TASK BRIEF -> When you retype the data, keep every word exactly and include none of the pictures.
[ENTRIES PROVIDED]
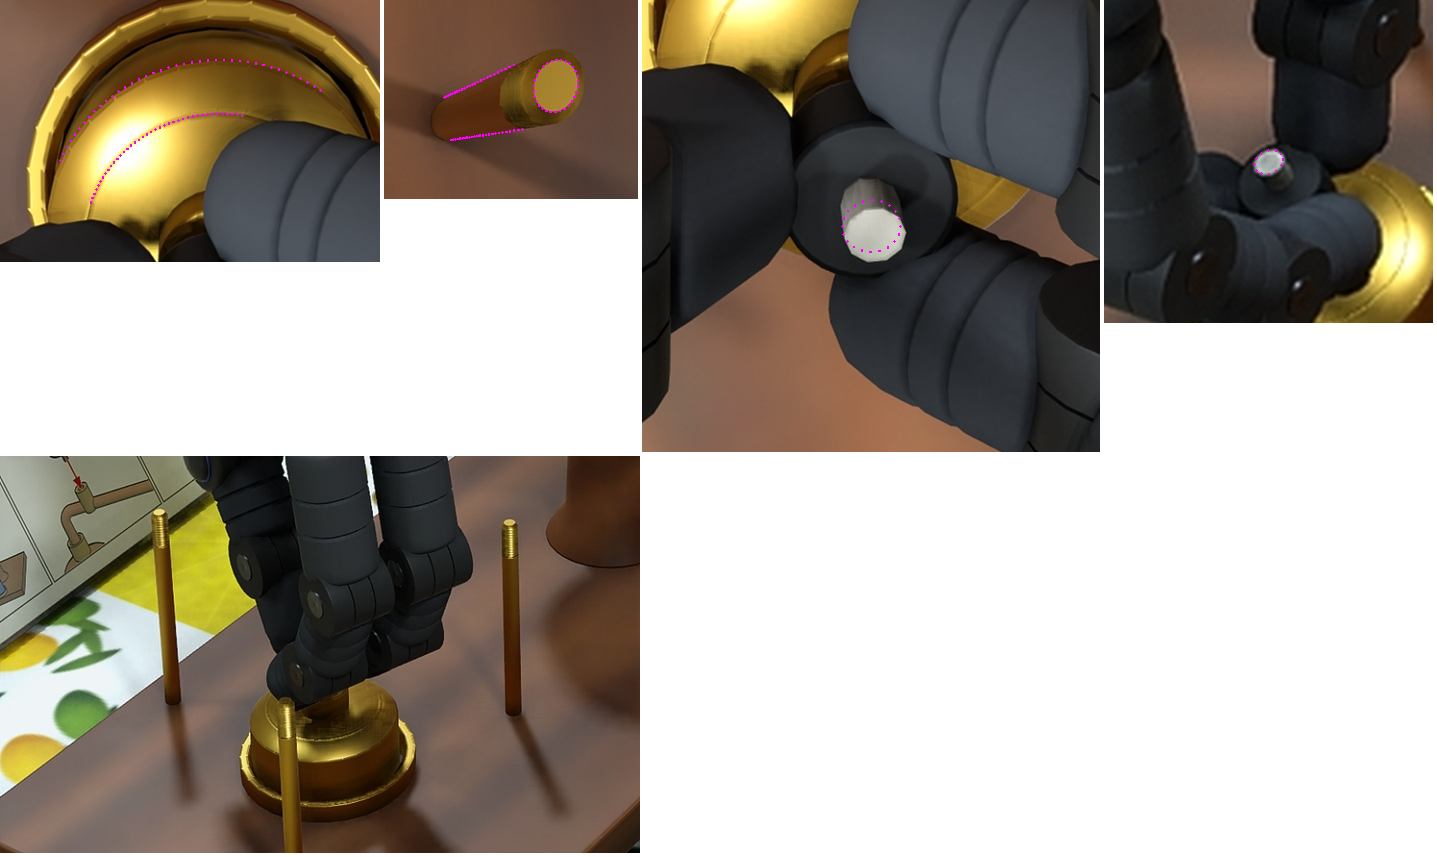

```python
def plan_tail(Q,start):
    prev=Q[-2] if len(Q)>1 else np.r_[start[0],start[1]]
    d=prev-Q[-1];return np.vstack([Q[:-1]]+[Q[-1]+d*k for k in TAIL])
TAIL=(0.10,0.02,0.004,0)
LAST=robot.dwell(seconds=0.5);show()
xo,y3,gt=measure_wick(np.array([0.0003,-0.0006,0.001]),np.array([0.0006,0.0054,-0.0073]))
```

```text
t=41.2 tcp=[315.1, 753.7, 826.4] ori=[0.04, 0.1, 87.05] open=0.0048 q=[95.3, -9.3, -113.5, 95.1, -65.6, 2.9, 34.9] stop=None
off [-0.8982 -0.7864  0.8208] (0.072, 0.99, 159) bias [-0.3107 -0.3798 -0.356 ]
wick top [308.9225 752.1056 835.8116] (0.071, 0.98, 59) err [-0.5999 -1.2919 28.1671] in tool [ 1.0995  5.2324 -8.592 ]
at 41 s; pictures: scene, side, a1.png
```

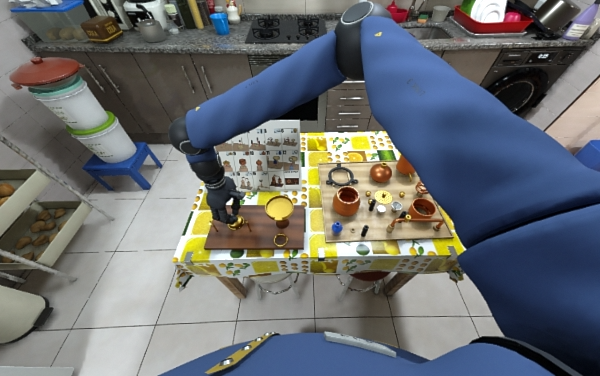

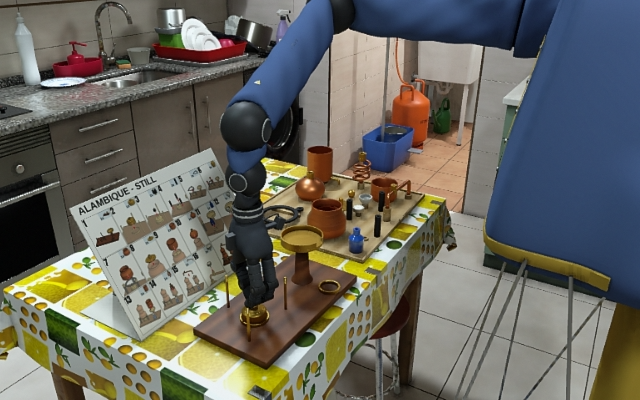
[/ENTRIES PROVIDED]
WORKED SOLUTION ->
```python
def plan_tail(Q,start):
    prev=Q[-2] if len(Q)>1 else np.r_[start[0],start[1]]
    d=prev-Q[-1];return np.vstack([Q[:-1]]+[Q[-1]+d*k for k in TAIL])
TAIL=(0.10,0.02,0.004,0)
LAST=robot.dwell(seconds=0.5);show()
xo,y3,gt=measure_wick(np.array([0.0003,-0.0006,0.001]),np.array([0.0006,0.0054,-0.0073]))
```

```text
t=41.2 tcp=[315.1, 753.7, 826.4] ori=[0.04, 0.1, 87.05] open=0.0048 q=[95.3, -9.3, -113.5, 95.1, -65.6, 2.9, 34.9] stop=None
off [-0.8982 -0.7864  0.8208] (0.072, 0.99, 159) bias [-0.3107 -0.3798 -0.356 ]
wick top [308.9225 752.1056 835.8116] (0.071, 0.98, 59) err [-0.5999 -1.2919 28.1671] in tool [ 1.0995  5.2324 -8.592 ]
at 41 s; pictures: scene, side, a1.png
```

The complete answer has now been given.